- Razem z uczestnikami konkursu i partnerami merytorycznymi chcemy zwrócić uwagę na problem nadprodukcji odpadów. Przedmioty, które kupujemy, pakowane są w coraz więcej opakowań, czasami nienadających się do recyklingu. Wyrzucamy w związku z tym coraz więcej produktów. Niektóre z nich mogłyby jednak zostać wykorzystane ponownie. Potrzebny jest pomysł, jak bezpiecznie wprowadzić je z powrotem do obiegu. Dlaczego? Bo kierunek, w którym powinniśmy podążać jako społeczeństwo, to minimalizacja śmieci. A nie jest to łatwe, chociażby z powodu tego, że koszty naprawy są często podobne do kosztów zakupu nowego produktu. U źródeł konkursu leżała chęć poszukiwania inspiracji i gotowych rozwiązań na ponowne wykorzystywanie różnych przedmiotów. Dość nietypowe połączenie sztuki i odpadu ma jeszcze mocniej skupić uwagę na problemie, właśnie przez to, z pozoru niemożliwe, zestawienie –
mówi Michał Dzioba, Prezes Zakładu Utylizacyjnego i członek komisji jury konkursu.

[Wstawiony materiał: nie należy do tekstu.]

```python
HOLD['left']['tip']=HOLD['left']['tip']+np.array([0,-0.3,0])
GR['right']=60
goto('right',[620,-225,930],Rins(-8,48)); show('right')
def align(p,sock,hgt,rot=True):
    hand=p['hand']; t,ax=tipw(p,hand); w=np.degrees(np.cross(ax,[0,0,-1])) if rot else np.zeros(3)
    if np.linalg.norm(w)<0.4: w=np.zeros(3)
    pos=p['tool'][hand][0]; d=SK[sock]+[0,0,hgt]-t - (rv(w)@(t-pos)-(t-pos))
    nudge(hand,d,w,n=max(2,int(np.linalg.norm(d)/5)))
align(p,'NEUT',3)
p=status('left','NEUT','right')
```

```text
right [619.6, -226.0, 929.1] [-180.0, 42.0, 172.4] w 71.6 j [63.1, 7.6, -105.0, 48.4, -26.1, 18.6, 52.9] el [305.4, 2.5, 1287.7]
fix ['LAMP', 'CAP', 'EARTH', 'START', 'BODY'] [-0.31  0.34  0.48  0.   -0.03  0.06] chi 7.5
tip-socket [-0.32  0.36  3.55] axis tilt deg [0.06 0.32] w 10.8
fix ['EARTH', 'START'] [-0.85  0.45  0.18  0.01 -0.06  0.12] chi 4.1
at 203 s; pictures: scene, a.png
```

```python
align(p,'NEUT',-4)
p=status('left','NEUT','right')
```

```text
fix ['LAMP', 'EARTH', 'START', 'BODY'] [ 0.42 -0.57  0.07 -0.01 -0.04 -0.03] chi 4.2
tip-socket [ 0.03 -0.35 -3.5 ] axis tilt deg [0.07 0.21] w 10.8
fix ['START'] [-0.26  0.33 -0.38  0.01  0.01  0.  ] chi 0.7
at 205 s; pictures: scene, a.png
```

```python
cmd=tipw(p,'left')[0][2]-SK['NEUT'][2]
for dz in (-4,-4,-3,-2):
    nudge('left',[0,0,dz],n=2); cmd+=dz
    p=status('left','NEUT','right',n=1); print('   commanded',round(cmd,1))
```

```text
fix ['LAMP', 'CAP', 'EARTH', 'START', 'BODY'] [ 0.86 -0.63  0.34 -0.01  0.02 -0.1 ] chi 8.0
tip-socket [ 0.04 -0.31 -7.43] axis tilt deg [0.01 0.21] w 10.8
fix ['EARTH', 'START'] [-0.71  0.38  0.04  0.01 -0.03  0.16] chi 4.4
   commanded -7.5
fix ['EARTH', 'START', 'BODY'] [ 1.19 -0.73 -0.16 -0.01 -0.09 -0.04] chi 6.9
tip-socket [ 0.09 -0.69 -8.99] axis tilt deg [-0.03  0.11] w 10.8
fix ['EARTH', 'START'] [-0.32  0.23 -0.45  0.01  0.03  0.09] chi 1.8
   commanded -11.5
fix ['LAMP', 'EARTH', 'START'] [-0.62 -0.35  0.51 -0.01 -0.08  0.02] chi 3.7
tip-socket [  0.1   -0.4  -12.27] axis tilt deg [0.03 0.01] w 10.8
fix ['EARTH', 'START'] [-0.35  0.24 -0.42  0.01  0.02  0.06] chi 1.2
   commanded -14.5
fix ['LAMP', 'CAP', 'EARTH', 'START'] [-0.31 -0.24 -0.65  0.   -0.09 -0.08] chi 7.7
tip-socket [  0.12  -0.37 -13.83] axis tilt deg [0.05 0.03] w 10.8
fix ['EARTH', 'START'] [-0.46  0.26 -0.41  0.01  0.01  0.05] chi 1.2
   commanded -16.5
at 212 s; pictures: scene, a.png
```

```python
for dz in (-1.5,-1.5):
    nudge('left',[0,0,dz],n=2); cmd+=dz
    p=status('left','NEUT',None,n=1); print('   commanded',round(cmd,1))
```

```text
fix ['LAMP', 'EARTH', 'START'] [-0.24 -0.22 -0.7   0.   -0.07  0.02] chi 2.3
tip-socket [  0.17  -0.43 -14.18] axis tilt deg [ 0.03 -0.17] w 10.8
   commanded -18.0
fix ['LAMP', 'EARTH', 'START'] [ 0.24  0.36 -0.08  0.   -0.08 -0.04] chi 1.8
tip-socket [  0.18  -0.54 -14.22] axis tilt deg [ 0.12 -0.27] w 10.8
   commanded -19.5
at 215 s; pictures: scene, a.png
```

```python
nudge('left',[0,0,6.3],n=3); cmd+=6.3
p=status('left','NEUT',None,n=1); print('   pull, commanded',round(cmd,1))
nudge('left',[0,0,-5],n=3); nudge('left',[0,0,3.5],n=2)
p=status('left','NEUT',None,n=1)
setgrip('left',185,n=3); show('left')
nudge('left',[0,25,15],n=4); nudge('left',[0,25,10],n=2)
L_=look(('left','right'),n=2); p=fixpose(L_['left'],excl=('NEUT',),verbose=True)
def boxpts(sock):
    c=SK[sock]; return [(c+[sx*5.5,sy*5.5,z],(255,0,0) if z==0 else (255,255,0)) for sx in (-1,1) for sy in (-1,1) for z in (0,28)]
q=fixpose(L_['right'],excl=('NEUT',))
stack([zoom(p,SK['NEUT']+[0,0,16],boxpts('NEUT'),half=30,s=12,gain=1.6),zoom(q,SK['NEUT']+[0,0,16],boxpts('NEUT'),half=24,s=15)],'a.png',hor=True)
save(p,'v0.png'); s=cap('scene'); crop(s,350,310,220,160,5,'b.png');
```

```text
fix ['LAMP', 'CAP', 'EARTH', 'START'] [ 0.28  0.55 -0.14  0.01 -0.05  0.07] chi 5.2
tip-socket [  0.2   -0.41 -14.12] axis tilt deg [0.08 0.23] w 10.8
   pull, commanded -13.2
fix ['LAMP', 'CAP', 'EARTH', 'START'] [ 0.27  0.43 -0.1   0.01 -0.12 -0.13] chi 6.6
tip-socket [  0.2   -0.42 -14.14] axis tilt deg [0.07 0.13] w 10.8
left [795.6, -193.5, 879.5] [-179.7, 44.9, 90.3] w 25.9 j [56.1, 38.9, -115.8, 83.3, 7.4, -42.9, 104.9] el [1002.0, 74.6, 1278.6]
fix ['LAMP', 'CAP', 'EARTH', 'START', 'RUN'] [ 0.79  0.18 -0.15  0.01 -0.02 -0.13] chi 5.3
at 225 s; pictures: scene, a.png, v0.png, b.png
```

– Ogromne ilości odpadów, które wytwarzamy, nadają się jeszcze do powtórnego przetworzenia lub wykorzystania. W procesie projektowania warto uwzględniać np. odpady poprodukcyjne, które stanowią często punkt wyjścia dla stworzenia wspaniałych rzeczy. Warto też kłaść nacisk, chociażby na etapie projektowania opakowań, by po użyciu nie stanowiły one problemu dla środowiska. Wiemy, że projektanci to niezwykle kreatywni ludzie, którzy swoją wiedzą i doświadczeniami potrafią zaproponować rozwiązania istotne z punktu widzenia ekologii i środowiska. Chcemy skorzystać z tego potencjału i z niecierpliwością czekamy na projekty, które będą inspiracją dla innych, do zmiany myślenia o odpadach –
mówi Oliwia Wołosiuk, sekretarz konkursu.